Sunday, 22 February 2009

Betting against the future

I used to work on a financial spread betting client, which involved learning a lot about how that sector worked, how people with different attitudes to risk used the site, what helped someone using the site for the first time start off with realistic expectations, etc. The main thing that every serious spread better is looking for is the 'edge' - the approach or the knowledge that will make them successful. The simplest approach is to watch out for news stories or interviews and be able to react quickest; many spread betters never get beyond trading this way. However, it is time and labour intensive and relies heavily on luck.

So the article in the Times today in which the CEO of EMI explains why his company will be betting against the 21st century and investing heavily in the 20th reminded me of this. The skill in spreadbetting off news stories is getting information about something about to go wrong, and then selling it before the market does.

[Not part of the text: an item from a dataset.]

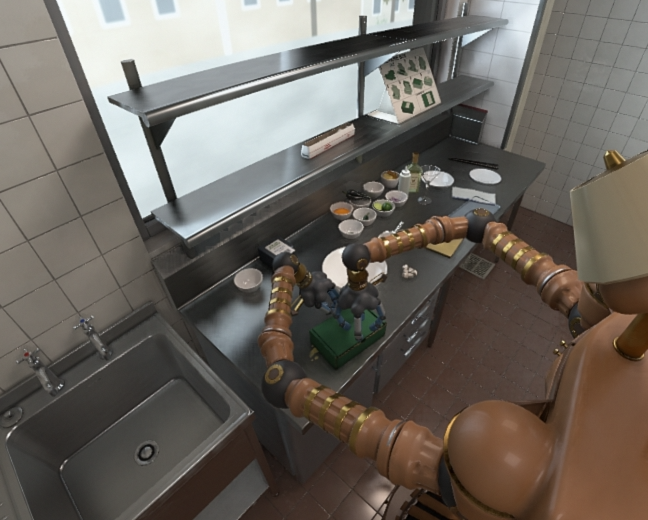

If I had the time or money to still play around with these sites, I would be selling every bit of EMI I could get my hands on. Any sort of long term bet against this company's future looks a pretty safe investment.
As The Music Industry Manifesto points out , this is a corporate suicide note. Actually, it's not even that: a suicide note shows intention, whereas this interview just shows lack of understanding at a fatal level (in the same way that intentionally jumping in front of a train would be suicidal, whereas not realising the danger of playing on train tracks is fatal stupidity).

You might expect that Terra Firma, the VC that owns EMI, might be considering backing a more clued up CEO in the near future.
(Hat tip to Jonathon MacDonald for the sources)

Saturday, 21 February 2009

The Geek Gene

My son said his first word today. It was 'mobile' (sounded more like 'ro-ri', but he said it while trying to nick my Blackberry out of my pocket...). So, nature or nuture? Is there a geek gene, or is this behaviour learnt from someone who spends far too much time on a Blackberry?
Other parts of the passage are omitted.